The grandmother gave him a resounding kiss. His uncles slapped him on the back. Meg held out her plump arms and enfolded him.
"We thought we'd give you a nice surprise, Finch, dear, by pretending we'd forgotten all about your birthday. Wasn't it fun? It was all my idea."
"Wonderful fun," mumbled Finch, against her cheek.
"Now sit down and eat a good meal. You are so dreadfully thin. Then we shall have the presents."
Wragge had placed a platter on which was a joint of beef, surrounded by Yorkshire pudding, in front of Renny, who, after testing the edge of the knife with his thumb, at once set about carving it.
"I know what you're getting," said Wakefield. "I wish my birthday would hurry up. June is a better time to be born in than March."
"Attend to your food," said Nicholas.
"I haven't any. No fat, Renny, please."
"Dish gravy," put in Grandmother. "I do like dish gravy. And Yorkshire pudding."
"There you are, Gran. You know what's good for you."
When it was Finch's turn to be served, such an enormous helping was put on his plate that even he, with his growing boy's appetite, was a little abashed. "Oh, look here, Renny, what do you think I am? A rhinoceros?"
"More like an ostrich," Piers said.
"He'll be better-looking as he gets older. He has the Court nose. He cannot look quite undistinguished with that," said kindly Ernest.
"What's that about the Court nose?" demanded Grandmother, having herself been a Court.
"Finch has it," cried Wakefield.
She peered across the table at Finch, a bit of Yorkshire pudding clinging to her underlip. "I don't see it," she said.
"He's just wiped it off," laughed Piers. "He's been crying."
Grandmother retrieved the bit of pudding with her tongue. "I won't have the nose made fun of," she declared.

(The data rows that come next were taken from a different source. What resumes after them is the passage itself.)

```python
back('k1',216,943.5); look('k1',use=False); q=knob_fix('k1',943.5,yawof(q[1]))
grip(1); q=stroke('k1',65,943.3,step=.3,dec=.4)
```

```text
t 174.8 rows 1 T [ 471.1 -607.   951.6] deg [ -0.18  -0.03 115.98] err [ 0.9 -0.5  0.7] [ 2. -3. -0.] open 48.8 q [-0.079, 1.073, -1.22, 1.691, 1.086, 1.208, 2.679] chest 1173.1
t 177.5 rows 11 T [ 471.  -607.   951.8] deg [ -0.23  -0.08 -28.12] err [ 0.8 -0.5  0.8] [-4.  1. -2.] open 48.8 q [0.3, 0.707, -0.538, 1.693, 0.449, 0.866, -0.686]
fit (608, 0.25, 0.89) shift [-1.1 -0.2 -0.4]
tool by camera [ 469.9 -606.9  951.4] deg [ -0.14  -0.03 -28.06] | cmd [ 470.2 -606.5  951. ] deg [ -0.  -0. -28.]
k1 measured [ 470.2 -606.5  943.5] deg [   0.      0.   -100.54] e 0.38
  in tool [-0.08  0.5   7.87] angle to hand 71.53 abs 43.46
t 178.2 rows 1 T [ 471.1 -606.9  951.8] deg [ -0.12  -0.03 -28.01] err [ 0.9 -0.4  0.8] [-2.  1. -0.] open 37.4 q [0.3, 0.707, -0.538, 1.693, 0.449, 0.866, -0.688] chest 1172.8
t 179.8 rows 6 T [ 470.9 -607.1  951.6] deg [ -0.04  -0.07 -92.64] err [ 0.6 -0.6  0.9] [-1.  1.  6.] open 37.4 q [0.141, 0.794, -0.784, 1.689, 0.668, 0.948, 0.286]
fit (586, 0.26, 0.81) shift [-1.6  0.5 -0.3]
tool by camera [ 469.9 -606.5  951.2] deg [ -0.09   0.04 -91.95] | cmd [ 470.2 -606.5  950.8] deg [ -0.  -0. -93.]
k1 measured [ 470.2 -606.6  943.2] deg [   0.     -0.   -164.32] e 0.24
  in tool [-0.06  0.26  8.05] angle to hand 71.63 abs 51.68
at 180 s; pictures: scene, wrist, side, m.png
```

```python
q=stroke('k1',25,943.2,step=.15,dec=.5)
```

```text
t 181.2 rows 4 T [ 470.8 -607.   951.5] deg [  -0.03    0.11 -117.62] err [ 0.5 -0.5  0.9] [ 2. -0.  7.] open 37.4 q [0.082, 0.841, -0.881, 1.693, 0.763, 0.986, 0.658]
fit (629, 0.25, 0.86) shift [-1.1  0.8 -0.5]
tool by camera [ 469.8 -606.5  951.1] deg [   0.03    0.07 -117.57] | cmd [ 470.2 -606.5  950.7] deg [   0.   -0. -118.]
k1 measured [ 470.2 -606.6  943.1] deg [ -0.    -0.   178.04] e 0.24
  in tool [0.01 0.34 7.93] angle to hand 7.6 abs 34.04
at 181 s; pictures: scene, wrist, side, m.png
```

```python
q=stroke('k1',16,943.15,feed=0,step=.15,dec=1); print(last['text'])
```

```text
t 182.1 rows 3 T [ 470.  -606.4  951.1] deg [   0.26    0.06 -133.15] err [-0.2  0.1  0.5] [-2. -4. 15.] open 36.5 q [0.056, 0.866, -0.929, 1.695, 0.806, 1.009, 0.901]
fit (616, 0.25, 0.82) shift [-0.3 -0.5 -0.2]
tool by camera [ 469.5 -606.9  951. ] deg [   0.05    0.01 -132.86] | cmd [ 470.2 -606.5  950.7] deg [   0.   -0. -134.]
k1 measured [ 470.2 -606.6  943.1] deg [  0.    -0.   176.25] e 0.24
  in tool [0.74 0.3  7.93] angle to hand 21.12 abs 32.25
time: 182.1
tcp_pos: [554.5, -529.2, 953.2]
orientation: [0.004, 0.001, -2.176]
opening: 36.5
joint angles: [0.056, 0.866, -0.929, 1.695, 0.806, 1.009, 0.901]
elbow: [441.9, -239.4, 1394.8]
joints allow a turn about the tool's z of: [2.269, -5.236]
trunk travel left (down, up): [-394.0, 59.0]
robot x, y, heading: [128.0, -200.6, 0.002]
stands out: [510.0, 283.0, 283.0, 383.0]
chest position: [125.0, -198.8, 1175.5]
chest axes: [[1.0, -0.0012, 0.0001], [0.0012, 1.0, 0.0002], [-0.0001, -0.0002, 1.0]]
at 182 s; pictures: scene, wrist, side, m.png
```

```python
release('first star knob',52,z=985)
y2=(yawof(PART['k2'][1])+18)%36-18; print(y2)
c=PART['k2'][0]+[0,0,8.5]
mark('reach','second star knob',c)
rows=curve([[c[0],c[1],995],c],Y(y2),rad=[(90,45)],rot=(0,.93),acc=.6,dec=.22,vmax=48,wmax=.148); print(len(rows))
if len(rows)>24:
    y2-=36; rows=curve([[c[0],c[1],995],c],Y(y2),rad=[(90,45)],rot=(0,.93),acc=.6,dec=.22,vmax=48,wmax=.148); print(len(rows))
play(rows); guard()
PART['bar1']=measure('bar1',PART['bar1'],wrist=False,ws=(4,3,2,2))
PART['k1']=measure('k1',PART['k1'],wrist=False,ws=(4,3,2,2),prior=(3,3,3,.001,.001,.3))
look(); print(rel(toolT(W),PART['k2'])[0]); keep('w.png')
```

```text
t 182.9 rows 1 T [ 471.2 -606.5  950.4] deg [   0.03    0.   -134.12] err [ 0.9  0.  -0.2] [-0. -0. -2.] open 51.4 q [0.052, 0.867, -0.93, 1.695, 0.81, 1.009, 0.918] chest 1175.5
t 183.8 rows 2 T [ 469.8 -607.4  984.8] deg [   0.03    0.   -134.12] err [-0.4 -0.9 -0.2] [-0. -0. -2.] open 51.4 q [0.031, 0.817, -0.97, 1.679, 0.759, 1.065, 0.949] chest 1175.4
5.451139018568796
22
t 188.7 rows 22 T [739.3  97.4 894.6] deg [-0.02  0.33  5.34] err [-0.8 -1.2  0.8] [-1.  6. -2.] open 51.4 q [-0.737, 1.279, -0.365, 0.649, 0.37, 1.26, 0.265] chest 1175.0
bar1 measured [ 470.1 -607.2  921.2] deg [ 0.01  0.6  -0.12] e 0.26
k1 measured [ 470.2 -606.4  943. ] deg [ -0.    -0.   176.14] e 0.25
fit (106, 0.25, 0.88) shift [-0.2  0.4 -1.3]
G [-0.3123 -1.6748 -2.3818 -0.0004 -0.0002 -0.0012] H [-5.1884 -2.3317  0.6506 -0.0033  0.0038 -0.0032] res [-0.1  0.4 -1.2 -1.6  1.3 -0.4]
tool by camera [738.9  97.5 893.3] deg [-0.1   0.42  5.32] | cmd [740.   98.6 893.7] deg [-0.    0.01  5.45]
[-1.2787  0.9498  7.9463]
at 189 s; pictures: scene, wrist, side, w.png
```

A spirited discussion on the personal appearance of both Courts and Whiteoaks ensued. Finch was forgotten. He had, for a wonder, little appetite. Even when the birthday cake, with fifteen candles, arrived, he felt no hunger for it. When he tried to blow out the candles, with one great puff, he had to make three attempts before he managed it.
"I could do better myself," said Grandmother.
Later he was presented with a number of quite expensive gifts. The year before he had been given a bicycle. He was a lucky boy and he knew it, yet somehow the spiritual clouds of the morning were not quite shifted by the sunshine of this hour. He had been the subject of good wishes, yet could not feel as he knew he ought to feel. He stood staring out of the library window at the rain that had become only a grey drizzle. From the hall he heard the sound of the grandfather clock preparing to strike--a kind of rattling wheeze. But, before it reached the point, the black marble clock, with the gilt face, which stood on the mantelshelf in this room, gave out its musical effortless notes. One-two-three. Instantly, as though in resentment at this forestalling, the grandfather clock struck harsh and strong. The Dresden clock in the drawing-room made its sweet response. All three eager to push forward into the mystery ahead.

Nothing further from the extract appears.